A Sea-Tac Airport area hotel raised its rates dramatically as it filled up during a snowstorm one night last month, and several patrons were shocked by bills from almost $275 to $465 the next morning. The natural question is what price the shocked patrons thought they had agreed to; but note on the night in question the hotel sign indicated rooms available at $53 and up. ($465??? That’s a lot of “and up.”) One potential customer asked about the rate in advance and decided to drive home through the storm rather than pay the price asked.
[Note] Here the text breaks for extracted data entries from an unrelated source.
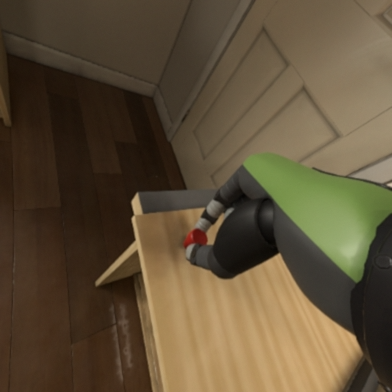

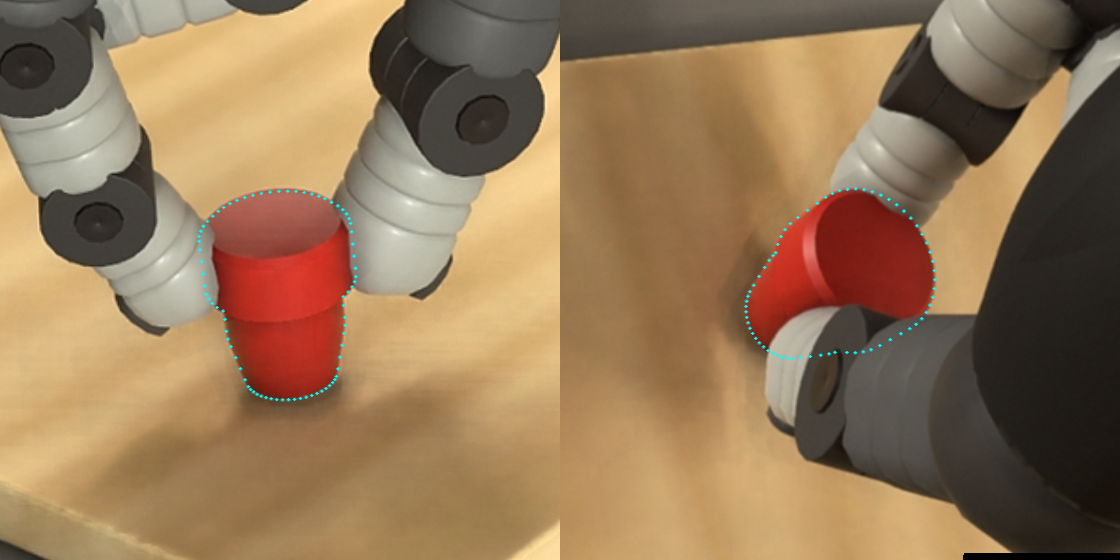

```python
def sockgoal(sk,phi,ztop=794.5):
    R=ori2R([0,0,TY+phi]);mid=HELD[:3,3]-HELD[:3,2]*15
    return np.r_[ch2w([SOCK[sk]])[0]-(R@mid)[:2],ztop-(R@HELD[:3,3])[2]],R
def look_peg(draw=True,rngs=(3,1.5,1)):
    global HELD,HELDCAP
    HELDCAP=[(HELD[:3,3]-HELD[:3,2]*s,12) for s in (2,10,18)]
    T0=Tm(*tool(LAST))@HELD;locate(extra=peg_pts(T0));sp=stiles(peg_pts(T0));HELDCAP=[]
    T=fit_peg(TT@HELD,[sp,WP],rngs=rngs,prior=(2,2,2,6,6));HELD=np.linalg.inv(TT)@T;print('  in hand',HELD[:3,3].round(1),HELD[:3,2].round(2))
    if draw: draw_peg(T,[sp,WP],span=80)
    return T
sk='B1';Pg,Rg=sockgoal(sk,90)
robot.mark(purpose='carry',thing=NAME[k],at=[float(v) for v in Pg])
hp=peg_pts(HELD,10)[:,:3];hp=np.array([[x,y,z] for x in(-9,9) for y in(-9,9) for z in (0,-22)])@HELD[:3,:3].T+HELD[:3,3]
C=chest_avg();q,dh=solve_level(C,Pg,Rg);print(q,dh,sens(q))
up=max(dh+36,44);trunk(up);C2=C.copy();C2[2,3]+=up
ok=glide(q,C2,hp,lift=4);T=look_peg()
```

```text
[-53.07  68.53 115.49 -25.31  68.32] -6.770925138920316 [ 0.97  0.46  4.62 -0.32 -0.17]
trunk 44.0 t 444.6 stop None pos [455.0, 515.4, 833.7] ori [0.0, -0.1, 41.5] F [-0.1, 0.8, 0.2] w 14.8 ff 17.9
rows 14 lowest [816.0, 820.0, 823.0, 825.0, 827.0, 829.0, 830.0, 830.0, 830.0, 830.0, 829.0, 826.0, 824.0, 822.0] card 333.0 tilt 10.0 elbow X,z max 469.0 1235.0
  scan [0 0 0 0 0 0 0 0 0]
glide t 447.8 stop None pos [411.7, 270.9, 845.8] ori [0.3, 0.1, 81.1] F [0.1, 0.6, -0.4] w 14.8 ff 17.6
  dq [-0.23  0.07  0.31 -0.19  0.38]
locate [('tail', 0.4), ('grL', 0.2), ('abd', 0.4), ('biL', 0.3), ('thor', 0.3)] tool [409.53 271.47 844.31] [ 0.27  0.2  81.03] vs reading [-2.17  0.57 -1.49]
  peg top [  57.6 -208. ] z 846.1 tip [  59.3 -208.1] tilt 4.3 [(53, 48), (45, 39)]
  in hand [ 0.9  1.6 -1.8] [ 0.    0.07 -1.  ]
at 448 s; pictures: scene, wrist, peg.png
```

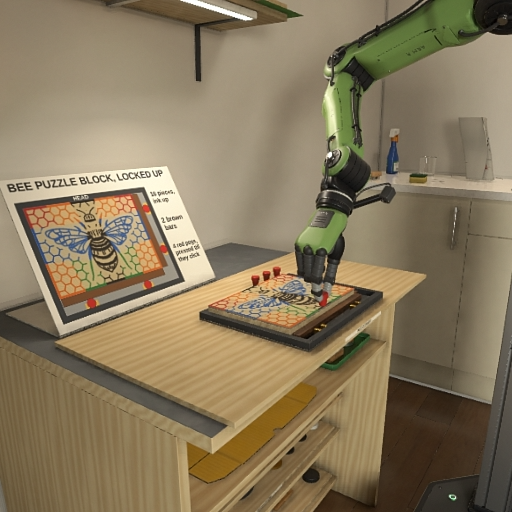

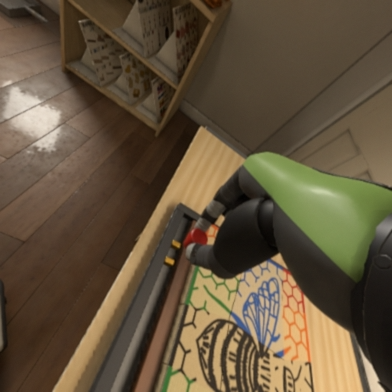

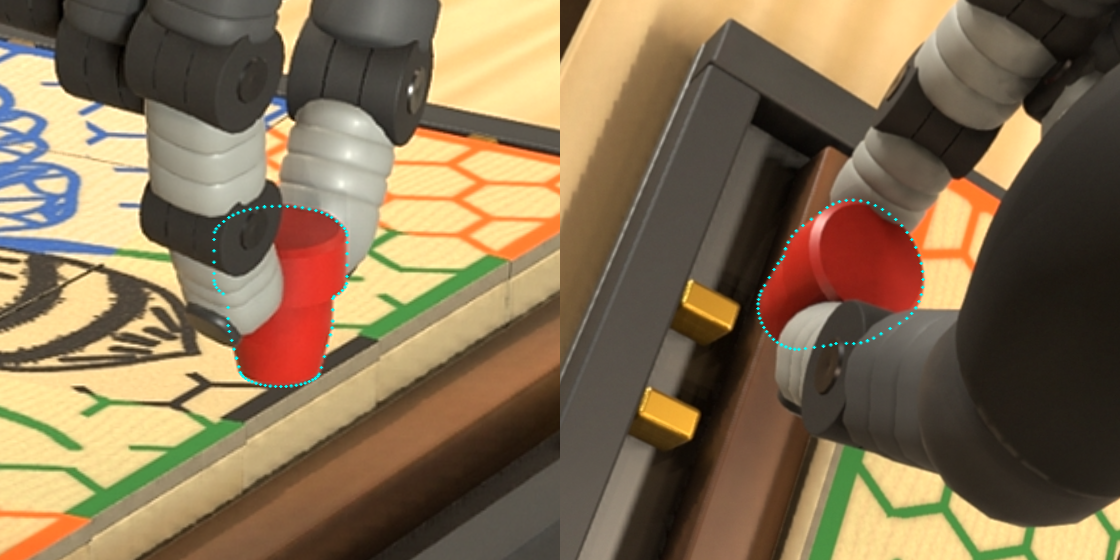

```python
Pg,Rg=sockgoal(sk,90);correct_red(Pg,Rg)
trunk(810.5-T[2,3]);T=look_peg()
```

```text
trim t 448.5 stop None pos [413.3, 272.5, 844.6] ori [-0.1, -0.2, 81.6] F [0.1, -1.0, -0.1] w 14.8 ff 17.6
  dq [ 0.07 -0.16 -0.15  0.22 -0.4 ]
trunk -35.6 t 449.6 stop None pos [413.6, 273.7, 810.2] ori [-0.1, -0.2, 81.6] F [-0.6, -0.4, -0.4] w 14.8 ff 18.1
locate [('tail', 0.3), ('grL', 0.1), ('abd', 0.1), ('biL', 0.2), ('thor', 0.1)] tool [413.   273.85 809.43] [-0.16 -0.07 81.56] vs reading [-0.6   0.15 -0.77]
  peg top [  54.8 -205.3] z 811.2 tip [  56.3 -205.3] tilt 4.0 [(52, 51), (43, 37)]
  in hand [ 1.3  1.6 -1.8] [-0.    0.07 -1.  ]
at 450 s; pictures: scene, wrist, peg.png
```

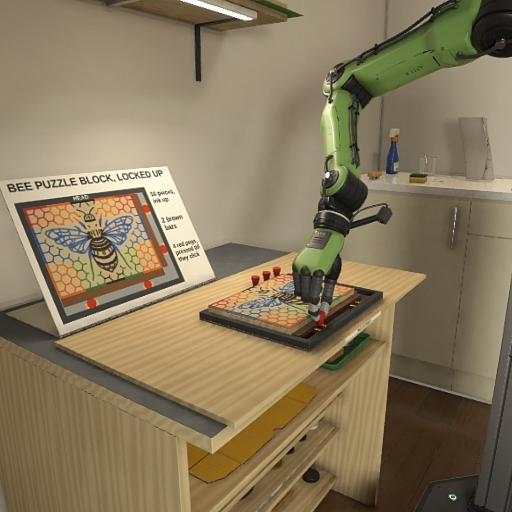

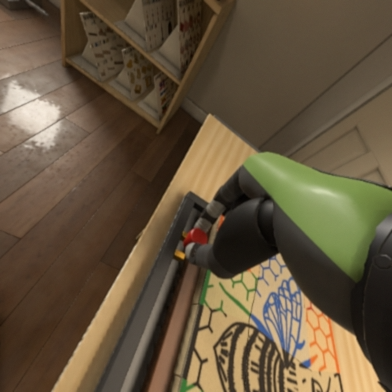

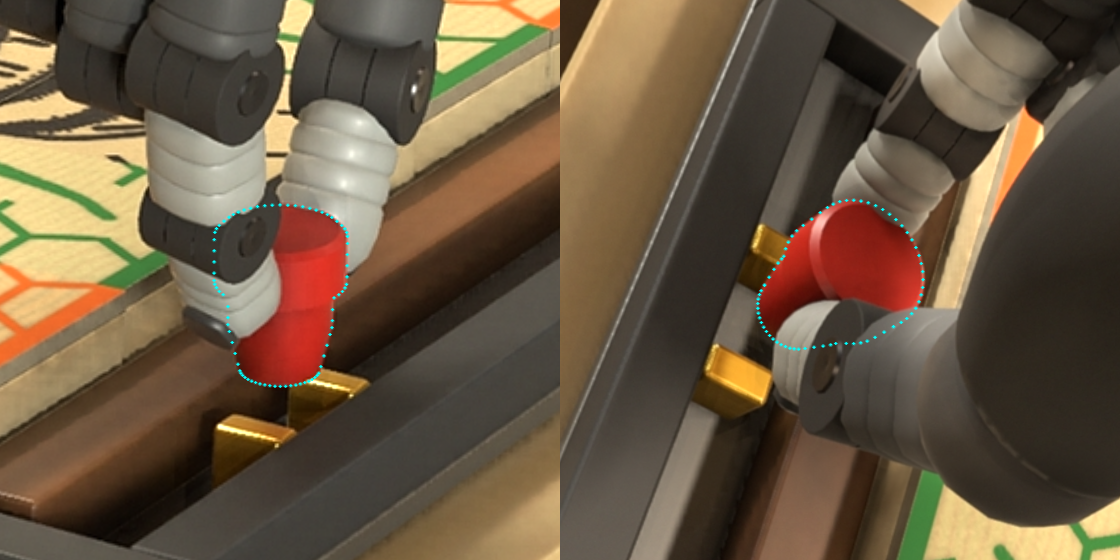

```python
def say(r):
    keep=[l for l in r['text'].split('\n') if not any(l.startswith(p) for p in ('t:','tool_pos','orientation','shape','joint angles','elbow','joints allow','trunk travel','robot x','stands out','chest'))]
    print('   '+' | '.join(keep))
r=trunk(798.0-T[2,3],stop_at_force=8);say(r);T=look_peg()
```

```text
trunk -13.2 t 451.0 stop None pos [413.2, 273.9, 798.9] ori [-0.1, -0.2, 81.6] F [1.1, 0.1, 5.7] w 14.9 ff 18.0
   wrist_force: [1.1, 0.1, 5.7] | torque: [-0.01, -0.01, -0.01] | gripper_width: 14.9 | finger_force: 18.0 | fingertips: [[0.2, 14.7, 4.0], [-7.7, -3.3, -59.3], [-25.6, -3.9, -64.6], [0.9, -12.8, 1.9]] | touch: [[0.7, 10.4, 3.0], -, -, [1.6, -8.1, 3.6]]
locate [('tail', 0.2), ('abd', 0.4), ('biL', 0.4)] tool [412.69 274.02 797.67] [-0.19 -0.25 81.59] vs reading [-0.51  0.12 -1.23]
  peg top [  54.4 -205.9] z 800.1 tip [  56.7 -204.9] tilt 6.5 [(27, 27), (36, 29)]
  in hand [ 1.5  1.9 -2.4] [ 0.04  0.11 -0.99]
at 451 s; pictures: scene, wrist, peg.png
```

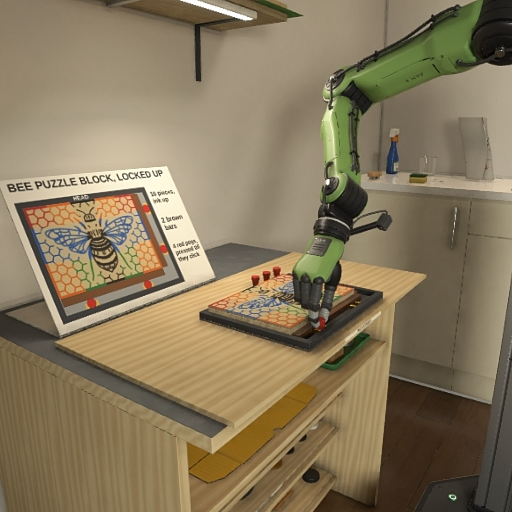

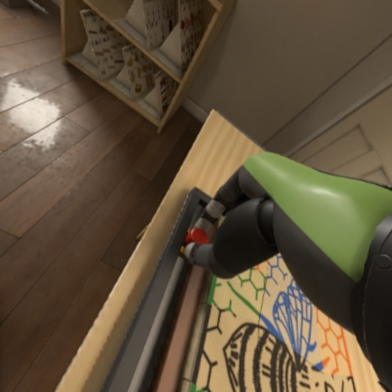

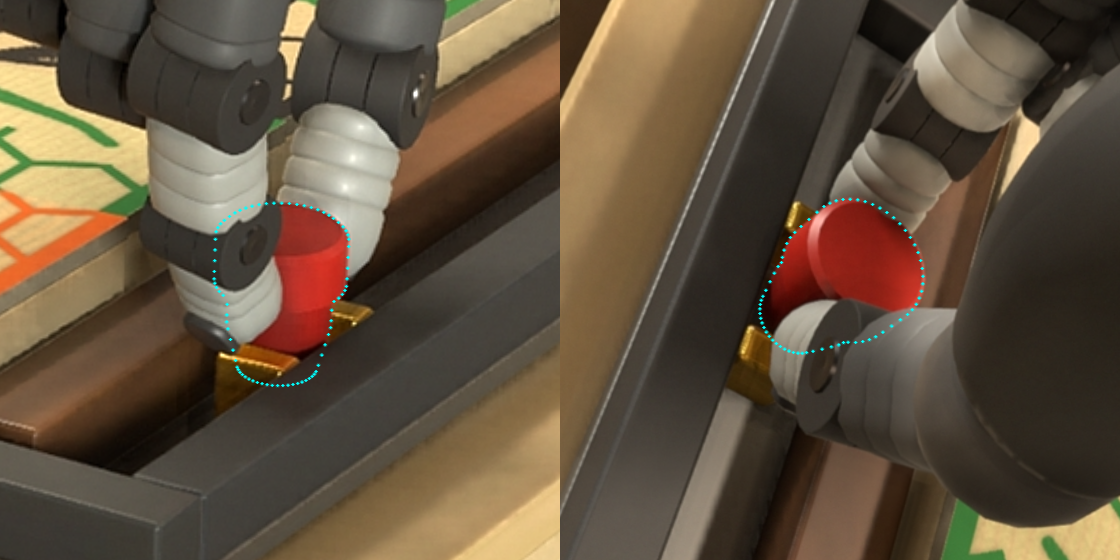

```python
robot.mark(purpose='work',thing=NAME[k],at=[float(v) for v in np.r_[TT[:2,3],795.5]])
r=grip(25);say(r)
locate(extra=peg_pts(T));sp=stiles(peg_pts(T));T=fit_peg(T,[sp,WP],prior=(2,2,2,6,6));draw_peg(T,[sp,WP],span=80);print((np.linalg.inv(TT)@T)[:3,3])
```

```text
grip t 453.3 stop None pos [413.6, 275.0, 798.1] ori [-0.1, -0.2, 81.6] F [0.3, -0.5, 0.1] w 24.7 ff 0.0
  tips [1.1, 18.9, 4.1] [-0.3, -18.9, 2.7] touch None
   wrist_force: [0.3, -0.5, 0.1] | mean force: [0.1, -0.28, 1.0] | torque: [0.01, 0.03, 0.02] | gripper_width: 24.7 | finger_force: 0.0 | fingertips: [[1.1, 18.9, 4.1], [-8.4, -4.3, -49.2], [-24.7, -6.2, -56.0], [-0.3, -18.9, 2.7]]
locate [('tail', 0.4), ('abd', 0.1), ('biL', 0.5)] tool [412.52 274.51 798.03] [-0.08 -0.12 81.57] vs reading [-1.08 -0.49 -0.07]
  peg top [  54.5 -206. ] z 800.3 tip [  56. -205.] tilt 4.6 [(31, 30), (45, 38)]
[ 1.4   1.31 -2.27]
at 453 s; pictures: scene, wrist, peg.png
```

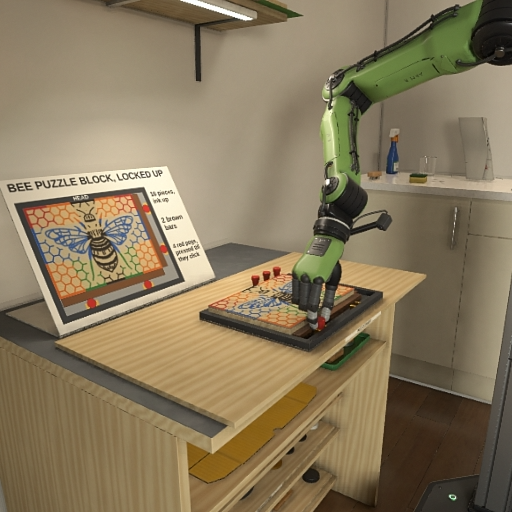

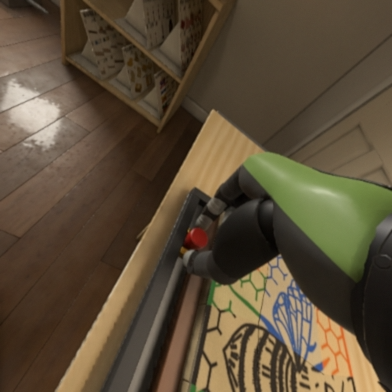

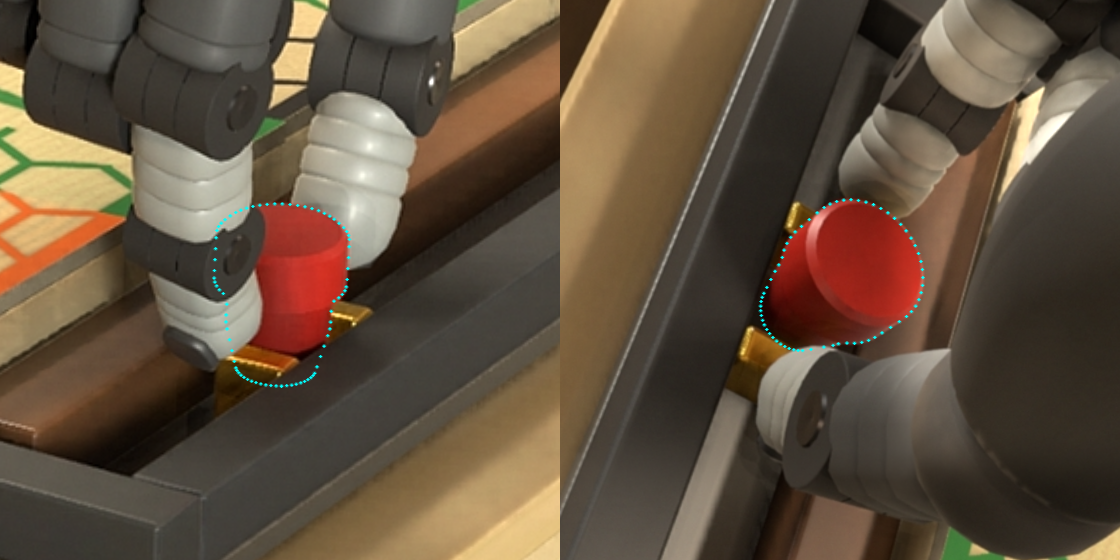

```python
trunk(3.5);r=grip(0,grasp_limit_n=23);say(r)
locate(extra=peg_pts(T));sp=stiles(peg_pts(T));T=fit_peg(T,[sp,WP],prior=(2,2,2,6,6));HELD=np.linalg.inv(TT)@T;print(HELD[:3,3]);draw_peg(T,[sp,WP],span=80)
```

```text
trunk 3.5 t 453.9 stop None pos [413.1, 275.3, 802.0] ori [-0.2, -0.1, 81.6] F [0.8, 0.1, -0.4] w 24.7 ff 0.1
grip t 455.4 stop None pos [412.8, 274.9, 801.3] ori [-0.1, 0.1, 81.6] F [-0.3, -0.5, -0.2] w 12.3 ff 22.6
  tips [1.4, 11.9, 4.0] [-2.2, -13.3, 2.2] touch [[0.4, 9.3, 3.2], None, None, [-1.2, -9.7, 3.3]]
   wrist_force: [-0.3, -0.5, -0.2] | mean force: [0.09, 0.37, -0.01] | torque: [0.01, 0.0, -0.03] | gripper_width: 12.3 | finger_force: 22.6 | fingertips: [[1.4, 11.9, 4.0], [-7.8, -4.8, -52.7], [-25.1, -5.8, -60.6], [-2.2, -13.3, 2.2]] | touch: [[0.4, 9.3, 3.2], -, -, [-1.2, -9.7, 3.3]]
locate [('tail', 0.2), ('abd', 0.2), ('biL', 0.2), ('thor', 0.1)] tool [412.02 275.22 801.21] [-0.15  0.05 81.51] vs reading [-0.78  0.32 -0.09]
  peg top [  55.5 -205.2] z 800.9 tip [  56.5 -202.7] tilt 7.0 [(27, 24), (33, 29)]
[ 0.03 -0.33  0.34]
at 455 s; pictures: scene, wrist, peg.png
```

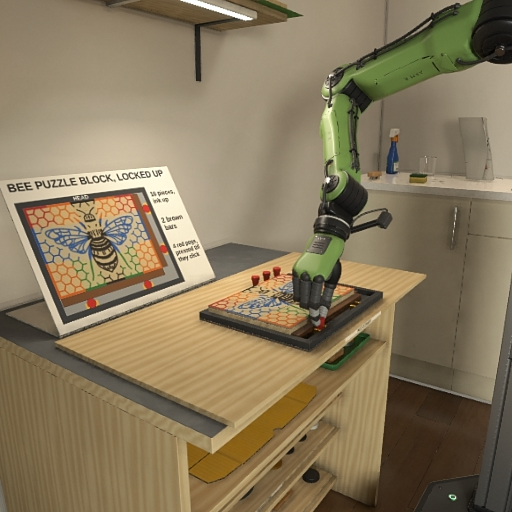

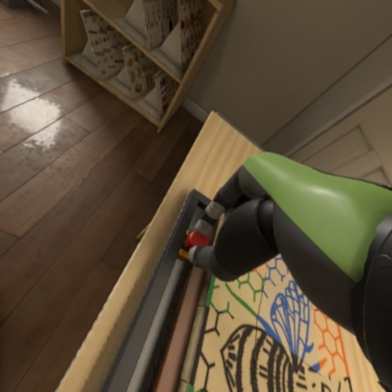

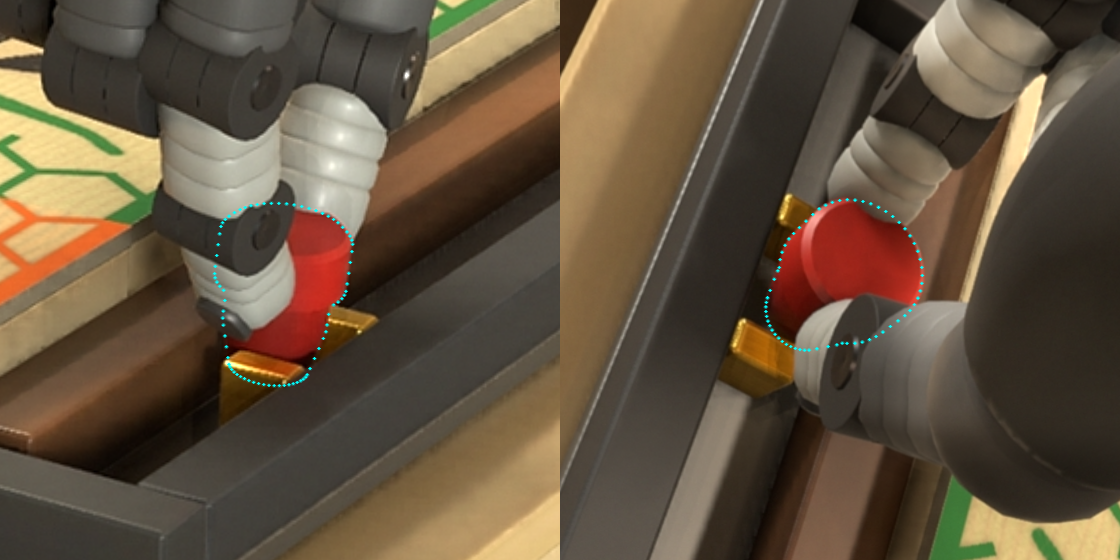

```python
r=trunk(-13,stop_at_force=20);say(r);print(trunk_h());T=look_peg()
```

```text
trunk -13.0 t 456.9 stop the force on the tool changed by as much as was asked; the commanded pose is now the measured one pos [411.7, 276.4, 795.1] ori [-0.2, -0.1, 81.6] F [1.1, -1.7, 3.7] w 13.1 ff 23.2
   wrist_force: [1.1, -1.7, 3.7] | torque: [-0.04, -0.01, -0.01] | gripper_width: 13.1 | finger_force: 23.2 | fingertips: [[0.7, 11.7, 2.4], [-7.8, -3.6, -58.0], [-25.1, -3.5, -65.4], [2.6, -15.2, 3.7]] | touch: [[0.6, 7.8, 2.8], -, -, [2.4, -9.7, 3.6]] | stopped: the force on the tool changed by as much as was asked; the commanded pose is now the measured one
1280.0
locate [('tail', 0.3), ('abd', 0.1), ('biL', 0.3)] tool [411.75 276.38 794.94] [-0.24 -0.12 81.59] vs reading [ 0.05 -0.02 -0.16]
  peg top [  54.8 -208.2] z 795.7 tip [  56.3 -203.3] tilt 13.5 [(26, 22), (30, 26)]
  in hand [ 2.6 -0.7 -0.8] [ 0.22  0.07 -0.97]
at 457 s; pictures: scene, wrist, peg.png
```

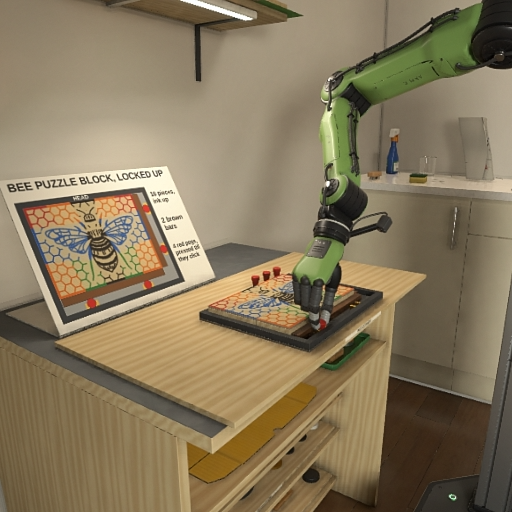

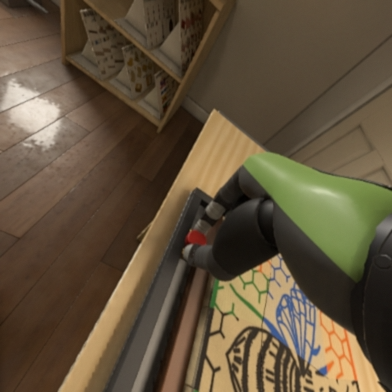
Even though Washington has no anti-price gouging law on the books, such price increases can be bad for a business’s reputation. But maybe it shouldn’t be bad for the hotel’s reputation: Price gouging in these circumstances probably promotes safety.
The story from KING5.com, first from two weeks ago: “Airport hotel rates jump during snow storm”
Puyallup resident Jason Anderson found a room at the Ramada Inn next to the airport, but you probably wouldn’t call him lucky. He saw a Ramada ad for $53. He didn’t know until he signed the receipt that he was charged $274.36.
“I couldn’t believe that it was nearly $300 for one night,” said Jason.
“I was just thinking they’re taking advantage of people,” said Meegan Anderson, Jason’s wife.
Ramada’s manager says charging that much, for what is normally a $60 to $80 room, is standard when the hotel fills up.
And then more recent fall out, also from KING5.com: “Guest takes hotel to court for big snow storm bill“.
The guest in question is a law student who was among the hotel’s patron the night of the storm. The hotel has refunded him his bill for the night, though that may not end the complaint.
Still it is possible that the practice is profit-increasing for the hotel, even with complaints and some refunds. Sure, these unhappy consumers won’t be back and a few potential customers may remember the news stories next time the weather gets bad. The hotel will probably still fill up with other weary travelers, many of whom will be shocked by their bills the next morning.
It is also possible that the peak pricing practice is efficiency-enhancing and safety-promoting. Consider if state laws limited the hotel to charging no more than 10% over the pre-snowstorm price, so about $90. Imagine two kinds of weary travelers on the road: “local” travelers contemplating another hour driving in the snow and who know the area well enough to locate other nearby hotels, and “distant” travelers facing a four hour trip and unfamiliar with the area. It is reasonable to suspect that at the capped price more of the hotel rooms will be filled by local travelers – those local travelers not deterred by a $90 price but at least some of whom would be deterred by a $275 price. The means a capped price would leave more distant travelers out in the cold, on the snowy roads, either making the long trip home or traveling unfamiliar streets trying to find some other price-capped hotel room during the period of surprise high demand.
On the other hand, letting the price rise will see more local travelers out in the cold, either making the one-hour trip home or searching somewhat familiar roads for a cheaper hotel room, making room available at the convenient hotel for the “distant” travelers who would otherwise face a riskier four-hour trip home.